Похоже значительным источником знания о средневековых межполовых ритуалах являются визуальные артефакты.
Несомненно. В контексте брачных ритуалов также интересно рассмотреть знаменитую работу Иеронима Босха «Сад земных наслаждений». Скорее всего этот триптих был написан около 1500 года и являлся свадебным подарком Генриху III и Луизе Савойской. Он наглядно показывает счастливый брак и брак развратный. Левая панель демонстрирует Рай, Бога, который держит за руку Еву, и Адама, занимающего известную иконографическую позу Христа во время распятия. Таким образом, Христос понимается Босхом как второй Адам, пришедший искупить грехи первых людей и омыть их своей кровью. В целом изображение является зашифрованным символом идеального духовного брака между Христом и Церковью.
Иероним Босх. «Сад земных наслаждений». ок. 1500
Оказывается Босх был моралистом? Кто бы мог подумать...
Что-то вроде того. По Босху, брак попранный — это брак куртуазный, изображенный на центральной панели. Босх критикует придворную культуру и обыгрывает множество различных образов и аллегорий, связанных с удовлетворением похоти. Например, в центре картины можно увидеть озеро, в котором плавают обнаженные девушки, а вокруг него кружат обнаженные мужчины верхом на животных — вожделеющие и завороженные. Там же можно увидеть изобилие разнообразных цветов, но у Босха они никак не связаны с божественным. Наоборот, они понимаются как цветы зла, цветы страсти, манящие, но не долговечные. Также как наши тела они вянут и иссыхают — и если при жизни ты не думал о душе, то, по Босху, ты отправишься прямо в Ад, изображенный на правой панели, где тебя за твои прижизненные наслаждения будут пороть черти.
То есть во времена Босха интерес к божественному идеалу отнюдь не начал сходить на нет? И даже напротив — давали знать о себе реакционные силы, противостоящие грядущим развратным, на средневековый взгляд, тенденциям Нового времени?
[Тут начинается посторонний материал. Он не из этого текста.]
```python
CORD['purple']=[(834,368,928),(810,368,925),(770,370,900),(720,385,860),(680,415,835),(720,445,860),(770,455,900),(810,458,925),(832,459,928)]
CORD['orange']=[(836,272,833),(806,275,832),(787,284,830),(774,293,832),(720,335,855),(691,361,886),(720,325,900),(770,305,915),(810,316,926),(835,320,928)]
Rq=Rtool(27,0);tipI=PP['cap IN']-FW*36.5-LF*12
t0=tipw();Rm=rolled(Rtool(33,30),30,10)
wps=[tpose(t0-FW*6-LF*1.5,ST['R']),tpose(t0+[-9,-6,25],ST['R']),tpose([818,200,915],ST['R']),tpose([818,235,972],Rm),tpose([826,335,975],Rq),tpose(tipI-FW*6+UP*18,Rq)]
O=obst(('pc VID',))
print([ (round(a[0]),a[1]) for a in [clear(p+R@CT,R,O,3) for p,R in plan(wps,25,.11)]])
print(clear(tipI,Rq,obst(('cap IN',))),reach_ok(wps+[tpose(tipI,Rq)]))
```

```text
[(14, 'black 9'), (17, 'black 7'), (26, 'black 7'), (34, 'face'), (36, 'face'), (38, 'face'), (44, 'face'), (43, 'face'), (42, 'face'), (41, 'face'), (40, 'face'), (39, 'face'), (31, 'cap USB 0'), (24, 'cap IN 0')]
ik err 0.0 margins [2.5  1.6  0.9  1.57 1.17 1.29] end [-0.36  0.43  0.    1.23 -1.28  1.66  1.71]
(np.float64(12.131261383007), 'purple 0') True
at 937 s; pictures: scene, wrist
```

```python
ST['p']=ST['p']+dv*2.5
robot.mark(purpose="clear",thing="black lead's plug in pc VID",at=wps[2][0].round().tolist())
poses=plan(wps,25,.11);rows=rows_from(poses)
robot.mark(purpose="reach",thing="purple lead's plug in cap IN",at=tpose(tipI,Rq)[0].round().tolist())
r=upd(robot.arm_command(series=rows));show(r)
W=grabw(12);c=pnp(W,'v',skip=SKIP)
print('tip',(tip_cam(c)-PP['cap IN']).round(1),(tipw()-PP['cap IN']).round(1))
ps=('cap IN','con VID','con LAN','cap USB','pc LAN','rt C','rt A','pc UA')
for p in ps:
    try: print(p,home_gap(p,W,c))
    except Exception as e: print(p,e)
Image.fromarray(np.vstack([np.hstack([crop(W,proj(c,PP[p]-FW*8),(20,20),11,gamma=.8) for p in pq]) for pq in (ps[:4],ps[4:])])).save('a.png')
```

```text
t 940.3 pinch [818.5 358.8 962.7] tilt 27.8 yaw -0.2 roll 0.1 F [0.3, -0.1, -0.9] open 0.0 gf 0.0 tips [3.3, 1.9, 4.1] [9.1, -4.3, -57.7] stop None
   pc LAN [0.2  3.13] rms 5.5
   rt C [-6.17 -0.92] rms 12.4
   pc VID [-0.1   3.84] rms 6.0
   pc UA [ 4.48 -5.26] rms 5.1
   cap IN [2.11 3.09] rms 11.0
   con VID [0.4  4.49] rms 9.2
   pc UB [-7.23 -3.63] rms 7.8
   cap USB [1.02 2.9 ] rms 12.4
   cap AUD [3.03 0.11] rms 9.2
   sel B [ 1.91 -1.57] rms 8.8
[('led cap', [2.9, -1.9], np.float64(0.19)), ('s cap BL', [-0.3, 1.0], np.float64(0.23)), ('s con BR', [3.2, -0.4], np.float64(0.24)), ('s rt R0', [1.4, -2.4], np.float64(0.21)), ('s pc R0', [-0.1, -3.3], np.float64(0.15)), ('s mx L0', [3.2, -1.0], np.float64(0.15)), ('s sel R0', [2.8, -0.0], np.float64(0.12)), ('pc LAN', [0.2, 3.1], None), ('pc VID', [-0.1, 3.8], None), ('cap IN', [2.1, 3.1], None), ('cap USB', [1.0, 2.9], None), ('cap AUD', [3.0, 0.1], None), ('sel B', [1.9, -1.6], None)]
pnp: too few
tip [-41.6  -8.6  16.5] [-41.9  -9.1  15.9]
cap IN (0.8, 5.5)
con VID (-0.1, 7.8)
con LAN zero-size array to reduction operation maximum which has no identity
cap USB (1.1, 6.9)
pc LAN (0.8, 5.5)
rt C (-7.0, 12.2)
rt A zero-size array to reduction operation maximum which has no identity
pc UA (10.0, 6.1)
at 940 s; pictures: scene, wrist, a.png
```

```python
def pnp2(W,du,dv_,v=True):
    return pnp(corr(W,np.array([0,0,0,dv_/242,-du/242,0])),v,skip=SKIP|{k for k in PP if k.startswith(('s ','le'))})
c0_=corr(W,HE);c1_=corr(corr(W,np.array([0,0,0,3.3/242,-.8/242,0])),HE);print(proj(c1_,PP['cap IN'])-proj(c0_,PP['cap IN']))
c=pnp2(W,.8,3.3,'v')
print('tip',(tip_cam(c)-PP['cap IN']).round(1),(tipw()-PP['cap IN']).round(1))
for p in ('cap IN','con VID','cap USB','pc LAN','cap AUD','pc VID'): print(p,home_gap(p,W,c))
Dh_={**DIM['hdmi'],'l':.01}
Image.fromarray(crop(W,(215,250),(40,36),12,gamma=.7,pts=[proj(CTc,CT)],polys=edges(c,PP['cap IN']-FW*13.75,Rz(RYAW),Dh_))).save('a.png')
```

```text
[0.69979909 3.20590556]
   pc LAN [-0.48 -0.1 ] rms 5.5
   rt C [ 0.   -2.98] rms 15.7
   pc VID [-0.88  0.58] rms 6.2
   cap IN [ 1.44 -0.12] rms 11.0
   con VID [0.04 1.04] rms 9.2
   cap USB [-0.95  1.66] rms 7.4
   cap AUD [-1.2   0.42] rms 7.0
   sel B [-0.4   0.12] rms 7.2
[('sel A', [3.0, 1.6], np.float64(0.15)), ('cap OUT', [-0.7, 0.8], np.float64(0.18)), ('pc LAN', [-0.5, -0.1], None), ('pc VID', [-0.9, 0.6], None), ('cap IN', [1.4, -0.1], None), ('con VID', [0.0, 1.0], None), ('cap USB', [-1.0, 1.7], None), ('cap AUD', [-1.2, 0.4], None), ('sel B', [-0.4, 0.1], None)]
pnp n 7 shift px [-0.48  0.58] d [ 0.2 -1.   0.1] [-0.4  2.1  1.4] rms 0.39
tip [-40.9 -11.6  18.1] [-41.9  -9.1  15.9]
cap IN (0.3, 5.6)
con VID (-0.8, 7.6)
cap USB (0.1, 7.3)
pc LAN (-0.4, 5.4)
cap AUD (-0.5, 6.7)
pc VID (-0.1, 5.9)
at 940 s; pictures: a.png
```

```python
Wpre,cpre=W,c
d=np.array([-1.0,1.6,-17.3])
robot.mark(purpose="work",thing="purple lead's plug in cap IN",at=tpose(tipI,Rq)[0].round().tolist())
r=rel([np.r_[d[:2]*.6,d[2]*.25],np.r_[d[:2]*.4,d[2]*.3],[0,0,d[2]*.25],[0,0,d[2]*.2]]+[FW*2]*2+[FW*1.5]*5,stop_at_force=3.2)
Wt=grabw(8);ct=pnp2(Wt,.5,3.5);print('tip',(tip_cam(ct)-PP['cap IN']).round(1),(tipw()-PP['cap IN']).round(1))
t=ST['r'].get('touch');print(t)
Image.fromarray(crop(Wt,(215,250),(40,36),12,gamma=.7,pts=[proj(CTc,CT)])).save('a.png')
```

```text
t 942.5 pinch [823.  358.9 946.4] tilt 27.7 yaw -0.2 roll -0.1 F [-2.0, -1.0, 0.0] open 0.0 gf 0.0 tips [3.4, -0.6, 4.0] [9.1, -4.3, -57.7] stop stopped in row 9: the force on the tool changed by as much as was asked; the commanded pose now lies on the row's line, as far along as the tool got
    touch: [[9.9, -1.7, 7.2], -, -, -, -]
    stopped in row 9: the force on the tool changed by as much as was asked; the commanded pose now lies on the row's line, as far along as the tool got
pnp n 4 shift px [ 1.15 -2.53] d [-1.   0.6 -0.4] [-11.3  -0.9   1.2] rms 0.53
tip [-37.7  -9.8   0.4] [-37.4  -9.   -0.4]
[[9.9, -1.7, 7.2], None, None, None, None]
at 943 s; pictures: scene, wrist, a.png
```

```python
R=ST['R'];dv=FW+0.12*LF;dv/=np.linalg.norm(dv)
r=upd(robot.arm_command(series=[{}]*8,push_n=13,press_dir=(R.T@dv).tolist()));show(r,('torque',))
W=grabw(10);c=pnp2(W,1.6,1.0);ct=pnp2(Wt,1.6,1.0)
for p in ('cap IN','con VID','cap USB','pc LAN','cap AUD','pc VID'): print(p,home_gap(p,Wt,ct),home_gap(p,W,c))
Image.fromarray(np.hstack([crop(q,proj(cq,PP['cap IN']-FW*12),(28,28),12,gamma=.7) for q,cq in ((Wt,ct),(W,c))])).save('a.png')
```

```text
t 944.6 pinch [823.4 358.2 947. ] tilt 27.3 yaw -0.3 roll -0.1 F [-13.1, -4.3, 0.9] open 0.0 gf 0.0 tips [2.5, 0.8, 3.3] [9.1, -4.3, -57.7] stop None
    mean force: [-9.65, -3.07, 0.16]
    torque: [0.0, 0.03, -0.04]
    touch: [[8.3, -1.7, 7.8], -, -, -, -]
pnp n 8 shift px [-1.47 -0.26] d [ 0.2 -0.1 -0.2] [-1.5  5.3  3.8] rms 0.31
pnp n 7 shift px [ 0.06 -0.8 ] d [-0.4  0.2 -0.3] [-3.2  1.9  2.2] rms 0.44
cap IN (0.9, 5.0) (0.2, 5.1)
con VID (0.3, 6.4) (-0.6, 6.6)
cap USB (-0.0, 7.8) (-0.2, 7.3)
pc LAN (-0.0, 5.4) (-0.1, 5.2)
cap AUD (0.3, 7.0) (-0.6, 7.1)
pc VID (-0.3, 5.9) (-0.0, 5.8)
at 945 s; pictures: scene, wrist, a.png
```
Безусловно. Секуляризация — процесс долгий, болезненный и весьма неравномерный. Да и величайшие умы науки и философии Нового времени, какие как Ньютон или Лейбниц, были людьми всё ещё глубоко религиозными. Таков же и пример Босха. Иероним Босх, хоть и не был учёным, судя по всему был человеком начитанным и весьма неглупым. Судя по описанию, сделанному в замке Нассау в 1517 году, триптих Босха висел между двумя работами — изображением смерти Геракла от рук его жены Деяниры и изображением суда Париса, приведшего через яблоко раздора к затяжной войне и смерти множества греческих героев. Получается, что в контексте экспонирования картина Босха становилась высказыванием о бдительности по отношению к женщинам и страстям, которые могут быть ассоциированы с феминностью. Ведь Адам, не послушав божественного предостережения, тоже пошел на поводу у Евы. Соответственно, центральная часть триптиха Босха — апогей и расцвет греха, который был начат с непослушания.

Но есть у этой картины и другое измерение. С одной стороны, потребители искусства, то есть мужское сообщество, взирали на то, как нельзя поддаваться похоти и страсти, понимая критику Босха. Но нельзя отрицать и определенного вуайризма в их заинтересованности — не смотря на все морализаторство художника, его картина является радикальным выражении чувственности. Подобная амбивалентность — также как и многозначность образов, рассмотренных нами ранее, — характерна для всего искусства Средневековья и отражает сложные и парадоксальные взаимоотношения между духовным и материальным, религией и повседневностью.